Gegen Ende 1943 wurde infolge einer weiteren Reorganisation das Stalag 344 Lamsdorf errichtet. Dieses bestand aus zwei Teilen: dem Britenlager (zuvor Stalag VIII B Lamsdorf) und dem Russenlager (zuvor Stalag 318/VIII F Lamsdorf). Beide blieben bis zum Kriegsende in Funktion, wobei im ersteren erträglichere Lebensbedingungen herrschten als im letzteren. Das Britenlager verfügte über gemauerte Baracken und gegenüber den dort festgehaltenen Gefangenen kamen die Bestimmungen der Genfer Konvention von 1929 zur Anwendung. Das Russenlager hingegen galt den am zahlreichsten vertretenen und von den Deutschen am schlechtesten behandelten sowjetischen Kriegsgefangenen. Die Sterblichkeit unter ihnen war enorm. Bis 1945 gelangten rund 200.000 Soldaten der Roten Armee in das Lager. Etwa 40.000 von ihnen starben aufgrund von Kälte, Krankheiten und Auszehrung. Anfänglich wurden die sowjetischen Gefangenen unter freiem Himmel kaserniert, sie mussten sich in mit eigenen Händen gegrabenen Erdhöhlen vor der Kälte schützen. 1944 brachte man ca. 6.000 Warschauer Aufständischen in das Russenlager, u.a. Rittmeister Witold Pilecki, Oberst Jan Rzepecki, Oberstleutnant Franciszek Rataj, den leisen Dunklen (Soldat der Spezialeinheit „Cichociemni“) Stefan Bałuk, Jan Kazimierz Zawodny, Aleksander Gieysztor, Witold Kula, Leon Schiller und Roman Bratny. Materielle Spuren dieses Lagers sind heute die einzigartigen Barackenreste, eine von weit her sichtbare Hydrophoranlage sowie ein rekonstruierter Wachturm und Zaun.

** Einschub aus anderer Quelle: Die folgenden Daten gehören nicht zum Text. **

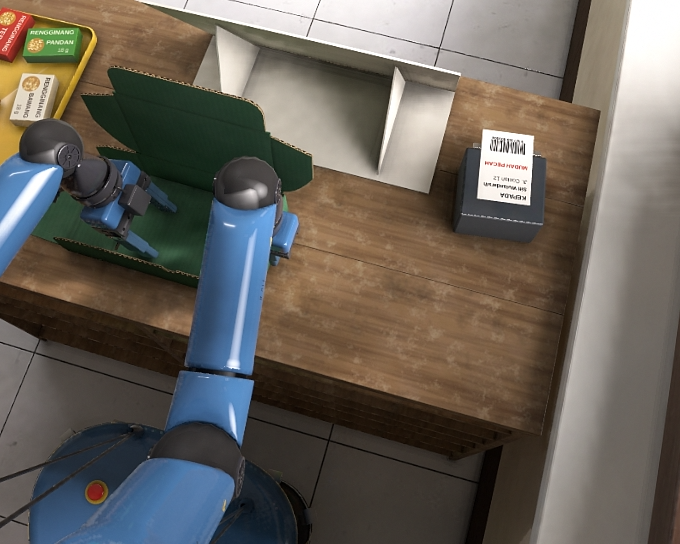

Insgesamt rund 300.000 Kriegsgefangene aus einigen Dutzend Nationen gingen während des Zweiten Weltkriegs durch die Lamsdorfer Gefangenenlager. Im Januar 1945 begann die Evakuierung der Gefangenen zu Fuß. Truppen der Roten Armee betraten das Lager am 17. und 18. März 1945.